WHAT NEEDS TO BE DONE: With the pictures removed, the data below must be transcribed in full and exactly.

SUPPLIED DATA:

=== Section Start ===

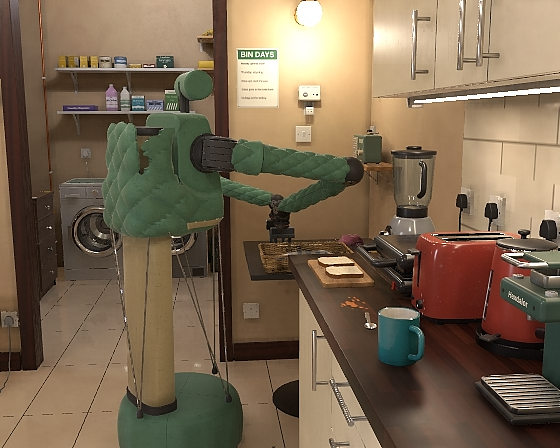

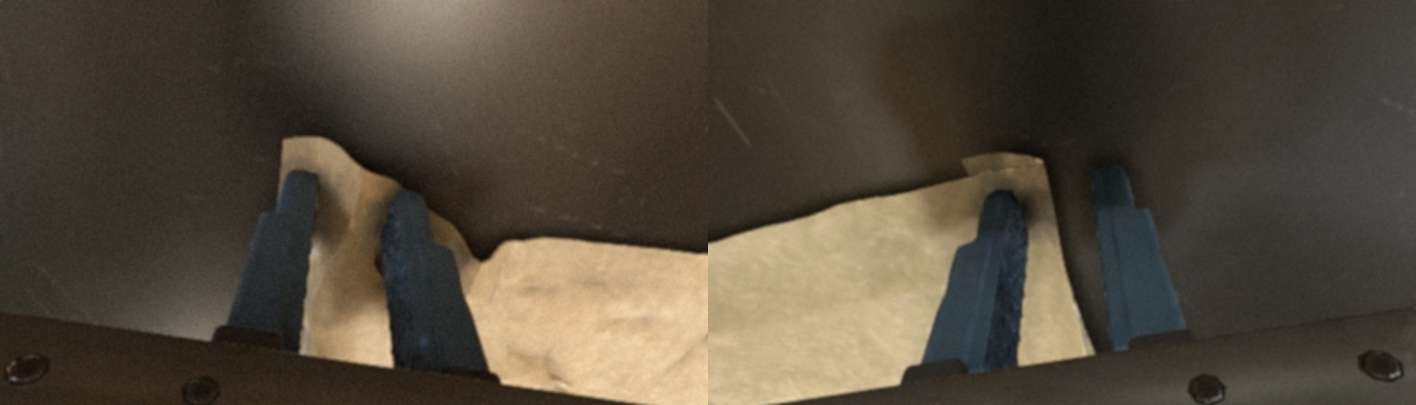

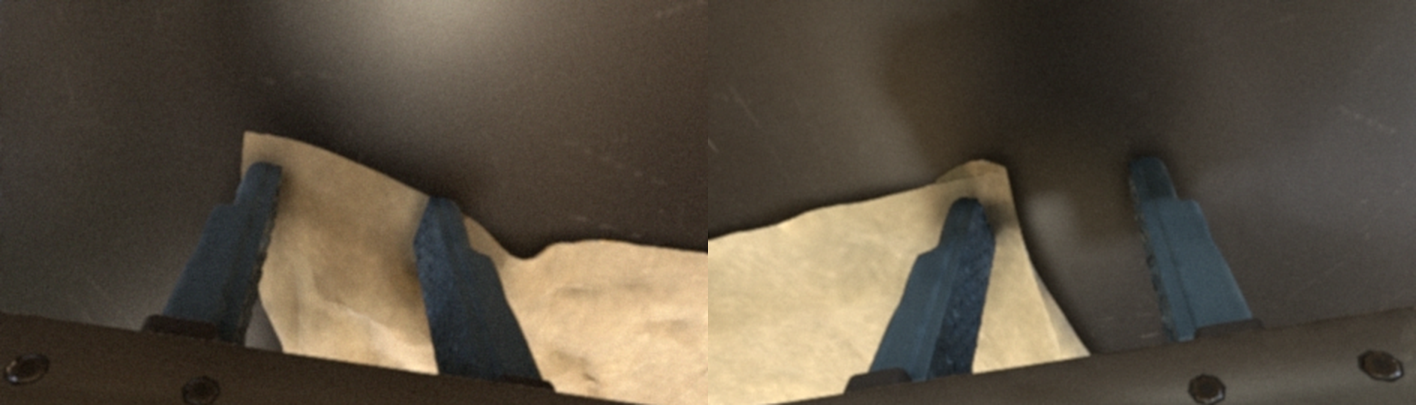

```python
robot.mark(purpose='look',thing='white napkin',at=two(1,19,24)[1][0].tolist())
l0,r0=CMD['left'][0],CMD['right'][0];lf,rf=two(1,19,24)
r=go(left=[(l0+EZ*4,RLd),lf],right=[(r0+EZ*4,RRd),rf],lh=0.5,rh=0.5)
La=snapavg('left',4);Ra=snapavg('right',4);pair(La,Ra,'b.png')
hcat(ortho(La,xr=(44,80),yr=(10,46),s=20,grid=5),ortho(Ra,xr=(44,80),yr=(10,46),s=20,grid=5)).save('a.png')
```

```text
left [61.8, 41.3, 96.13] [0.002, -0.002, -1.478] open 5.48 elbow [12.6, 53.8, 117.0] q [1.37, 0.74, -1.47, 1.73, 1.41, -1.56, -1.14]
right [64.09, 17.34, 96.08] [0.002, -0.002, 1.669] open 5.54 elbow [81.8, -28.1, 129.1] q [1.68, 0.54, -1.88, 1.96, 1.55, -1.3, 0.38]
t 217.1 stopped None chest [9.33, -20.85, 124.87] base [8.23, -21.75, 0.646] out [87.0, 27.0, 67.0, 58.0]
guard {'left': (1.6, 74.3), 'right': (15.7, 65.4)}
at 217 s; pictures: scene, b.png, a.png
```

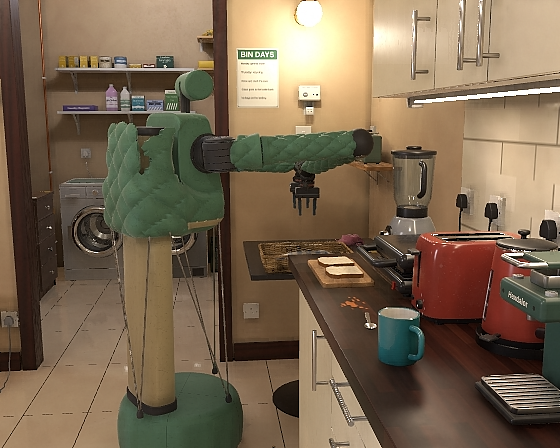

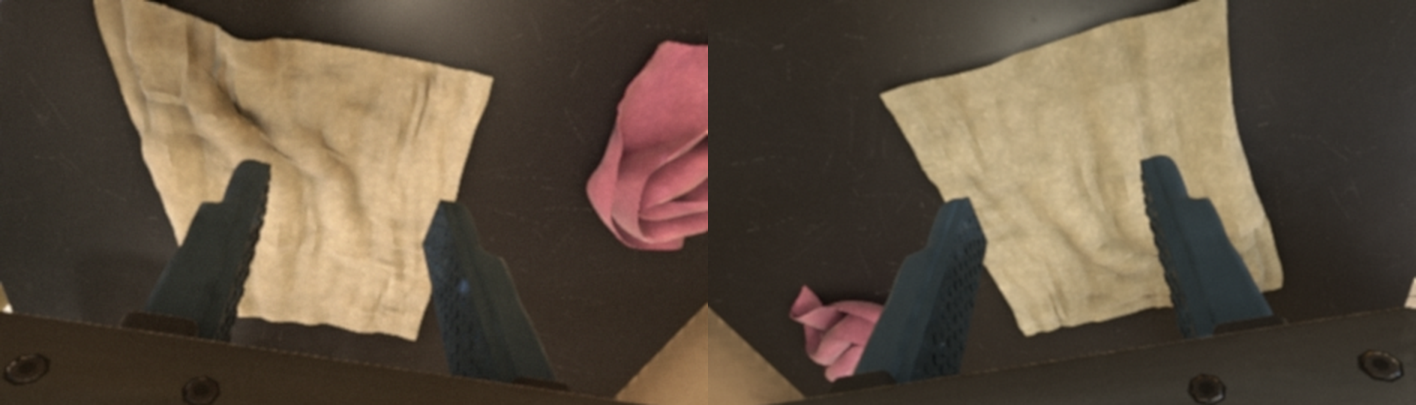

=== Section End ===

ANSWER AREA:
```python
robot.mark(purpose='look',thing='white napkin',at=two(1,19,24)[1][0].tolist())
l0,r0=CMD['left'][0],CMD['right'][0];lf,rf=two(1,19,24)
r=go(left=[(l0+EZ*4,RLd),lf],right=[(r0+EZ*4,RRd),rf],lh=0.5,rh=0.5)
La=snapavg('left',4);Ra=snapavg('right',4);pair(La,Ra,'b.png')
hcat(ortho(La,xr=(44,80),yr=(10,46),s=20,grid=5),ortho(Ra,xr=(44,80),yr=(10,46),s=20,grid=5)).save('a.png')
```

```text
left [61.8, 41.3, 96.13] [0.002, -0.002, -1.478] open 5.48 elbow [12.6, 53.8, 117.0] q [1.37, 0.74, -1.47, 1.73, 1.41, -1.56, -1.14]
right [64.09, 17.34, 96.08] [0.002, -0.002, 1.669] open 5.54 elbow [81.8, -28.1, 129.1] q [1.68, 0.54, -1.88, 1.96, 1.55, -1.3, 0.38]
t 217.1 stopped None chest [9.33, -20.85, 124.87] base [8.23, -21.75, 0.646] out [87.0, 27.0, 67.0, 58.0]
guard {'left': (1.6, 74.3), 'right': (15.7, 65.4)}
at 217 s; pictures: scene, b.png, a.png
```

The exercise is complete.